Cependant, les prévisions de grandes institutions comme JPMorgan ou BNP Paribas restent pessimistes. Elles estiment qu’en raison de l’écart de taux élevé entre le Japon et les États-Unis, ainsi que des taux d’intérêt réels négatifs, le dollar/yen pourrait dépasser 160 en 2026. Les données de swap de taux à une nuit indiquent que le marché anticipe une prochaine hausse des taux par la Banque du Japon au second semestre 2026, ce qui limite à court terme le potentiel de soutien à la monnaie japonaise.
La question clé est : une simple intervention sur le marché des changes ne peut pas inverser fondamentalement la tendance à la dépréciation structurelle du yen. Sans politiques monétaires radicales, toute intervention gouvernementale ne sera qu’une mesure de court terme pour stabiliser la devise.
Sur le plan technique, le dollar/yen se situe actuellement au-dessus de la moyenne mobile à 21 jours. En cas de chute en dessous de cette moyenne, le prochain support se trouve autour du point bas précédent à 154,3. À l’inverse, si la paire reste au-dessus de la moyenne, elle pourrait osciller à la hausse, avec une résistance vers 158.
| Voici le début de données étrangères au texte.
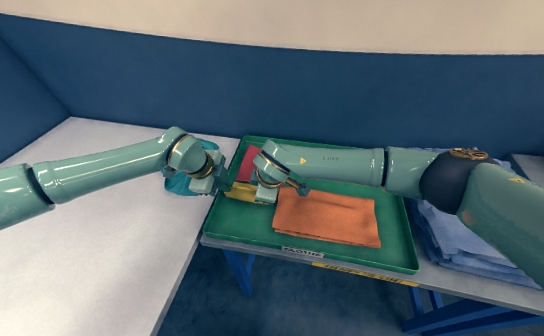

Points d’attention cette semaine : Les données économiques américaines et les déclarations des responsables japonais seront susceptibles d’influencer la tendance du dollar/yen. En raison du risque d’intervention, le potentiel de hausse du yen pourrait être limité.
Résumé et perspectives
Cette semaine, le marché reste influencé par les vacances de Nouvel An, avec une activité globale faible. L’euro surveille la perspective d’une baisse des taux par la Fed, le yen la position de l’intervention gouvernementale, tous deux à un moment sensible. Bien que le dollar australien ait été remarquable cette semaine, il faut rester prudent face aux pièges liés à la faible liquidité en période de vacances. Les investisseurs doivent suivre attentivement la publication des données et les déclarations des responsables pour saisir les opportunités avec prudence.